A battery uses its chemical potential energy to pump electric charges from its negative terminal to its positive terminal. Eventually it runs out of chemical potential energy. In an alkaline battery, the chemical potential energy is mostly contained in zinc powder and this powder oxidizes as the battery operates; in effect, it burns up in a very controlled manner. By the time the battery is dead, there just isn't much pure zinc metal left.

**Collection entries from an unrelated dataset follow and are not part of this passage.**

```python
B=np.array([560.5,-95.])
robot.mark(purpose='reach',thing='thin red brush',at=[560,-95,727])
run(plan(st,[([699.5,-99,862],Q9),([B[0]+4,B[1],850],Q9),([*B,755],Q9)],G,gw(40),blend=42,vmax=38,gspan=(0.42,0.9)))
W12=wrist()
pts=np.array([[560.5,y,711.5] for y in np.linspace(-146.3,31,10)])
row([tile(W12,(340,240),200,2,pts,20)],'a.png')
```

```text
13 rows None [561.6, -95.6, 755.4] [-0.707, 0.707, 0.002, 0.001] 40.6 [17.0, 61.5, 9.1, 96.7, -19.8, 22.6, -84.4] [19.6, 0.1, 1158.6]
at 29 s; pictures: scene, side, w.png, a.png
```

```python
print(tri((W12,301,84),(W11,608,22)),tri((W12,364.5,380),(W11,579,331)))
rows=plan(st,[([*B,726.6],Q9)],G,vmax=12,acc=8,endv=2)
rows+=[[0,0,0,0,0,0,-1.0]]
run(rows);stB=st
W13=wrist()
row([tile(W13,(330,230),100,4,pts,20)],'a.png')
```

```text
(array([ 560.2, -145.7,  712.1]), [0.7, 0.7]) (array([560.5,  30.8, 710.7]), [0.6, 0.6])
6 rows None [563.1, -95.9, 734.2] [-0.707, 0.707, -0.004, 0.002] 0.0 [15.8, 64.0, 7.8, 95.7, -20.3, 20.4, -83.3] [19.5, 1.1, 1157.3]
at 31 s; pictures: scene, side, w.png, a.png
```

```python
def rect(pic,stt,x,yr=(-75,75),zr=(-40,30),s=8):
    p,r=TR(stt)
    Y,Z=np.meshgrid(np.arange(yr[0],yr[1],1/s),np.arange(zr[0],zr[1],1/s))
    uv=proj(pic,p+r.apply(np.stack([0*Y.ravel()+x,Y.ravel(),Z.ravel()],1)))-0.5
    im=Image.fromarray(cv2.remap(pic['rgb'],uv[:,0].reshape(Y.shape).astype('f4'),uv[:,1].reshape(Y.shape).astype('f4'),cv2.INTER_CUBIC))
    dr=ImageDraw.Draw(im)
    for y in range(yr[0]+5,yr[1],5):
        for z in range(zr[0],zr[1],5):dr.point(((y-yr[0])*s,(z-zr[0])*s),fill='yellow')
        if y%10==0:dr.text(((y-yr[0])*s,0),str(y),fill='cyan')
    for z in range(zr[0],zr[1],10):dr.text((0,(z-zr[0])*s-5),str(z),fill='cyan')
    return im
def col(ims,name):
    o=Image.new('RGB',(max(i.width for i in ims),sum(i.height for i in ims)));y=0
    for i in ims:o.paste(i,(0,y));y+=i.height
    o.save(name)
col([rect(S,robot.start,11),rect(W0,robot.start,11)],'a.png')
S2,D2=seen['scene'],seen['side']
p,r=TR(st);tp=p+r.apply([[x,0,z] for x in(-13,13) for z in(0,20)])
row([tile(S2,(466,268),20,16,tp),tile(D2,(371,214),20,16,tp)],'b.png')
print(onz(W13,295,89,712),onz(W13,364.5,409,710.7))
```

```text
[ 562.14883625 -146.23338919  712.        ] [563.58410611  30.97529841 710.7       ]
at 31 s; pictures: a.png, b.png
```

. How does a battery work? How many different kinds of batteries are there? - BW
Batteries use chemical reactions to move electric charges from one terminal to another. A chemical reaction is a process that rearranges molecules—you begin with a certain collection of molecules and end up with a different collection of molecules. As the atoms in those molecules rearrange, they stick to one another more tightly than before and they release some of their chemical potential energy. This released energy then takes another form. While some chemical reactions such as burning will turn this released energy into thermal energy, a battery uses this released energy to move electric charges from one place to another. The battery moves extra positive charges onto its positive terminal and extra negative charges onto its negative terminal. While you can't see those charges, you can tell that they're there. If you use wires to connect the terminals to the two sides of a light bulb, the charges will rush through the wires and the light bulb will glow.
There are many types of batteries, but two of the most important modern batteries are alkaline batteries (used in flashlights and toys) and lead-acid batteries (used in automobiles). An alkaline battery uses a reaction between zinc metal and manganese dioxide to move electric charges between its two terminals. The battery's negative terminal is made of powdered zinc and its positive terminal is surrounded by manganese dioxide. Between the two terminals is an alkaline paste of potassium hydroxide. As the chemical reaction proceeds, negative charges are transferred to the battery's negative terminal and positive charges are transferred to the battery's positive terminal. As these charges are used by the flashlight or toy, the battery replaces them with new charges. Since each transfer of charges consumes some of the battery's original chemicals, the more the battery's charges are used, the more its chemicals are consumed. Eventually the powdered zinc is gone and the battery stops working. Once the powdered zinc has been used up, it can't be replaced.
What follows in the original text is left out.